Members of People for the Ethical Treatment of Animals have set up booths at several state fairs this year, and their attempts to show the video "Glass Walls," narrated by Paul McCartney, led to temporary expulsion from the Iowa State Fair and a lawsuit against the Kansas State Fair.
Objections in Iowa stemmed from complaints of vulgar language in the film. The group was allowed to return and continue screening the movie, language and all, if they agreed to keep the subtitles off.
PETA challenged the Kansas State Fair's stipulation that the film be kept behind a screen, visible only to those who elected to watch. A U.S. District Court judge on Tuesday denied appeals from PETA and the American Civil Liberties Union that the fair's restrictions violated free speech.
PETA supporter Matt Bruce said the organization decided to nix plans for showing the film in order to better engage the Utah audience in conversation. Bruce is a Salt Lake native who moved to Los Angeles in order to work with PETA. He has been manning the Utah State Fair booth since gates opened Thursday.
"We were planning on showing the video at all the fairs, but we decided to change things up a bit and focus on one-on-one conversations here," he said.
Bruce was with the group at the Iowa State Fair. He said that while the two approaches are different, they both are meant to initiate conversations about cruelty to animals.

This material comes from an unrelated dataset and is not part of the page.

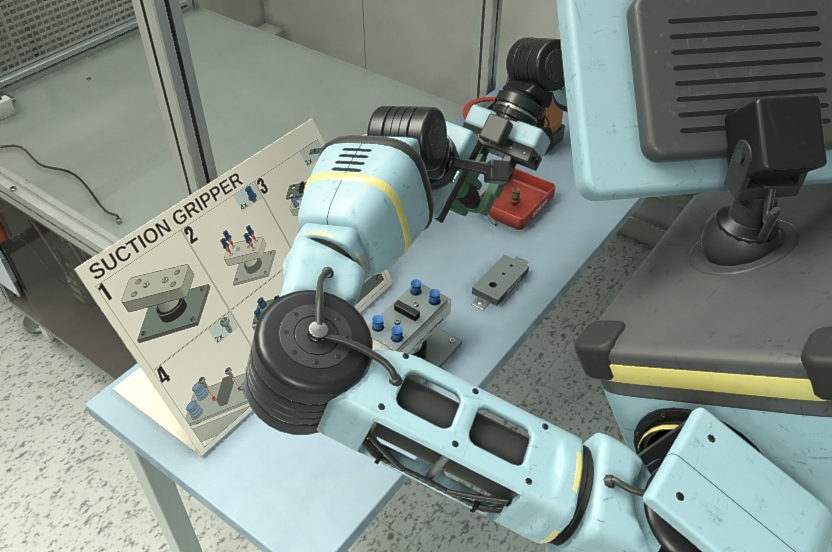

The group accepted the terms laid out by Utah State Fair officials, which stipulated that the graphic film not be shown. PETA didn't challenge the contract, and instead has free DVDs at its booth to distribute to any fairgoers who would like to watch it at home.

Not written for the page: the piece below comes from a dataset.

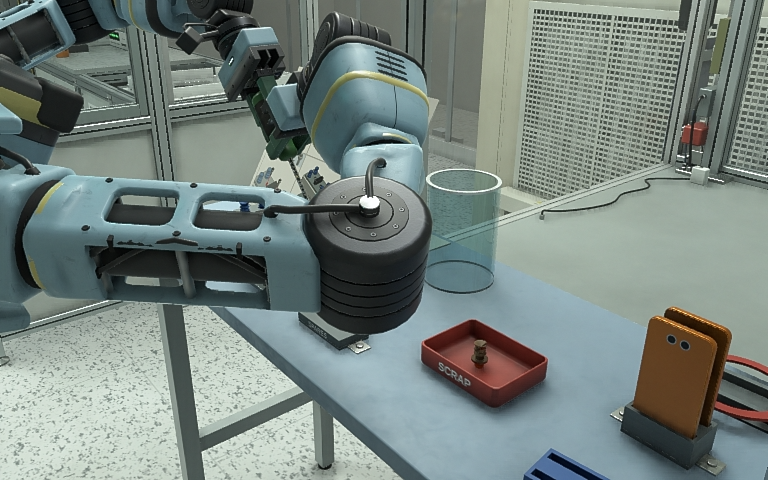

"PETA has been coming to Utah for years," Bruce said. "We always found that actually reaching out to people and talking to them was a much more effective way than being in their face."
Fair executive director Clark Caras said he welcomed PETA's decision not to screen the film and to accept the fair's contract. Caras said there have been no conflicts between PETA and the fair.

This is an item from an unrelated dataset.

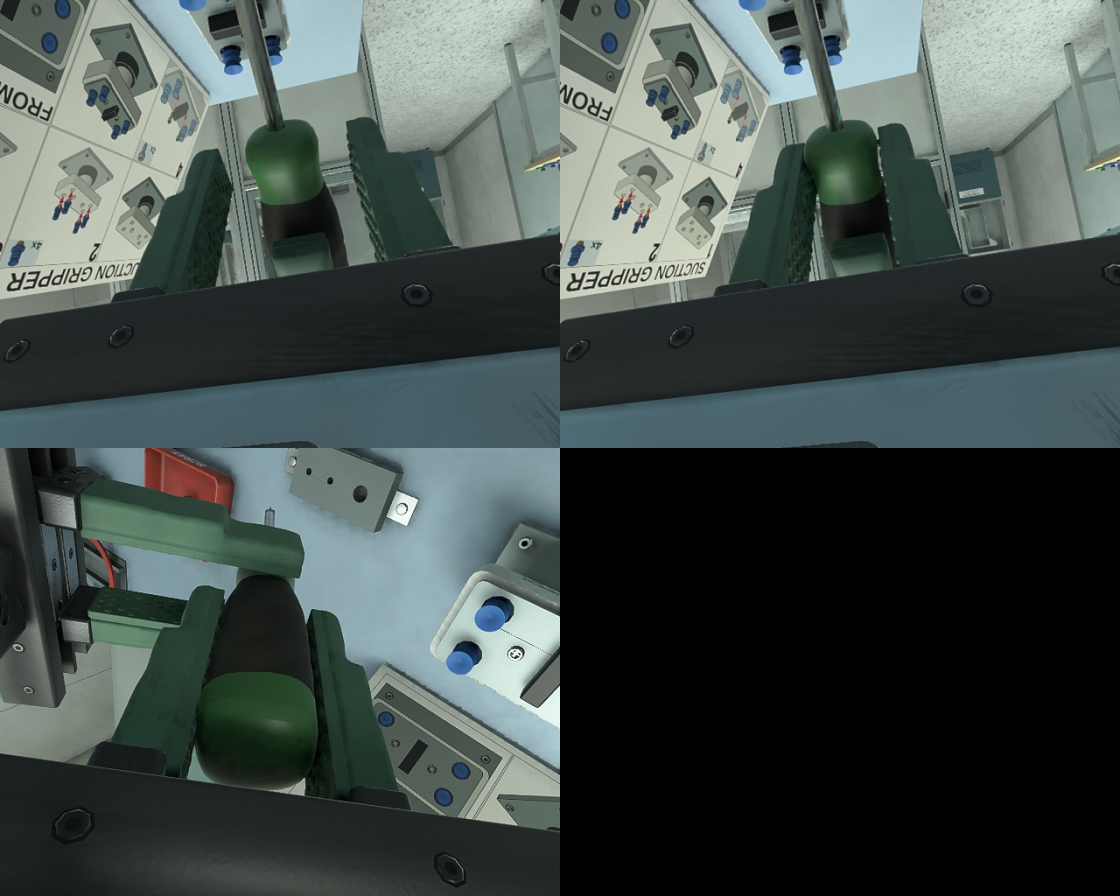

Caras, who counts raising animals for the 4H and FFA programs as a defining part of his youth, said agriculture will always be part of the Utah State Fair.
"It's about food and fun and agriculture," he said. "You can't have a fair without having agriculture."
More than 550 youth in 4H and FFA will bring market lambs, goats, hogs and steers to the fair this year. Animals are shown by the participants and later auctioned in bidding at prices elevated to provide money for the youth participating in the programs.
PETA opposes all animal consumption, Bruce said, including animals raised on family farms.
"We're asking people to think about animals the next time they eat, and to make the compassionate choice to leave them off their plate," he said.
Mark and Susan Watson of Roy said they attend the Utah State Fair every year. The couple took a moment to visit with Bruce at the PETA booth and accepted a DVD.
Susan Watson said she was surprised at PETA's presence at the fair, but didn't object. She said she was glad the film wasn't being played in public.
"I don't think they should show it at the state fair with the kids, but I think it's good they want to show both sides," she said.